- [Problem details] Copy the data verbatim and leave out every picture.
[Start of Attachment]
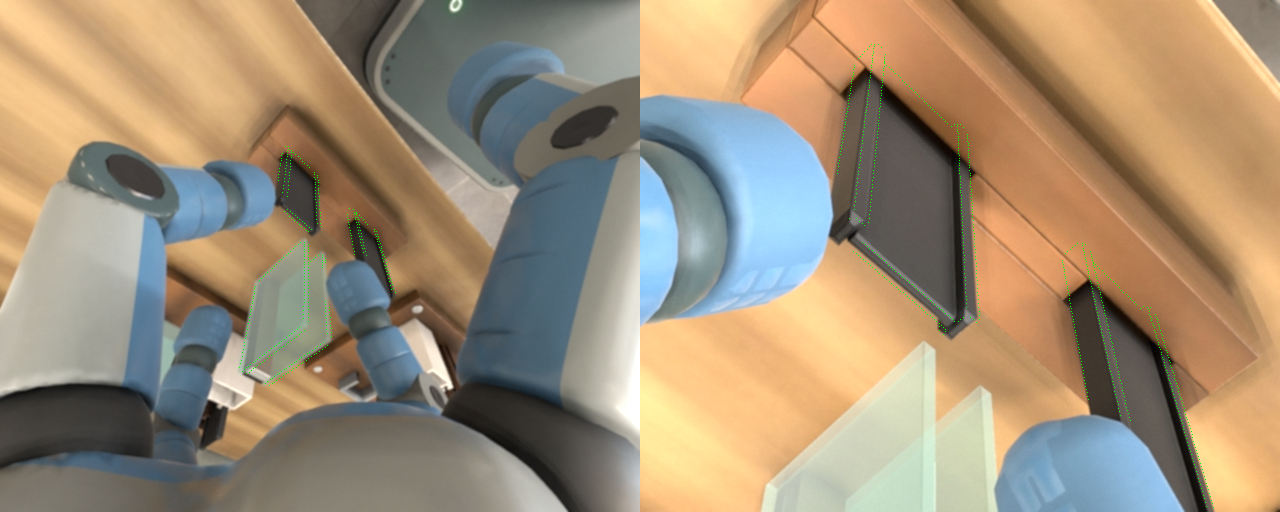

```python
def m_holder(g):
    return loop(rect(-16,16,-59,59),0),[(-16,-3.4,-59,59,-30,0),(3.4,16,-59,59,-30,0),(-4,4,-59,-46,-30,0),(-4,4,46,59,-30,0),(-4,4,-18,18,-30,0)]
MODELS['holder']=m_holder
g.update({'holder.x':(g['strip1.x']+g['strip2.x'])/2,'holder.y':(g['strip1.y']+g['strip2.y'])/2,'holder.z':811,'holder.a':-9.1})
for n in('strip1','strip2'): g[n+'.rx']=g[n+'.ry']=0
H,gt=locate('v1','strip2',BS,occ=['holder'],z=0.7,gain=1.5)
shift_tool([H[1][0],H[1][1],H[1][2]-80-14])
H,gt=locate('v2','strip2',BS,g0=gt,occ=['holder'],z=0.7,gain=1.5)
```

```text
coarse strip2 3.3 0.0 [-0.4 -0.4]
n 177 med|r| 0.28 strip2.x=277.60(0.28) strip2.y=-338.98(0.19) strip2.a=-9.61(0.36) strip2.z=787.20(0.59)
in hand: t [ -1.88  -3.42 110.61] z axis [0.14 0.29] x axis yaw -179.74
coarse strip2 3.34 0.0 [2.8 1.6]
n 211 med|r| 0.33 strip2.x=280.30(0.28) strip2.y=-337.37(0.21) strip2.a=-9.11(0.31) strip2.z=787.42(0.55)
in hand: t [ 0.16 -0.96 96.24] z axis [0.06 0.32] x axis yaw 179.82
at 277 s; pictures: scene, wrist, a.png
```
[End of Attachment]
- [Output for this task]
```python
def m_holder(g):
    return loop(rect(-16,16,-59,59),0),[(-16,-3.4,-59,59,-30,0),(3.4,16,-59,59,-30,0),(-4,4,-59,-46,-30,0),(-4,4,46,59,-30,0),(-4,4,-18,18,-30,0)]
MODELS['holder']=m_holder
g.update({'holder.x':(g['strip1.x']+g['strip2.x'])/2,'holder.y':(g['strip1.y']+g['strip2.y'])/2,'holder.z':811,'holder.a':-9.1})
for n in('strip1','strip2'): g[n+'.rx']=g[n+'.ry']=0
H,gt=locate('v1','strip2',BS,occ=['holder'],z=0.7,gain=1.5)
shift_tool([H[1][0],H[1][1],H[1][2]-80-14])
H,gt=locate('v2','strip2',BS,g0=gt,occ=['holder'],z=0.7,gain=1.5)
```

```text
coarse strip2 3.3 0.0 [-0.4 -0.4]
n 177 med|r| 0.28 strip2.x=277.60(0.28) strip2.y=-338.98(0.19) strip2.a=-9.61(0.36) strip2.z=787.20(0.59)
in hand: t [ -1.88  -3.42 110.61] z axis [0.14 0.29] x axis yaw -179.74
coarse strip2 3.34 0.0 [2.8 1.6]
n 211 med|r| 0.33 strip2.x=280.30(0.28) strip2.y=-337.37(0.21) strip2.a=-9.11(0.31) strip2.z=787.42(0.55)
in hand: t [ 0.16 -0.96 96.24] z axis [0.06 0.32] x axis yaw 179.82
at 277 s; pictures: scene, wrist, a.png
```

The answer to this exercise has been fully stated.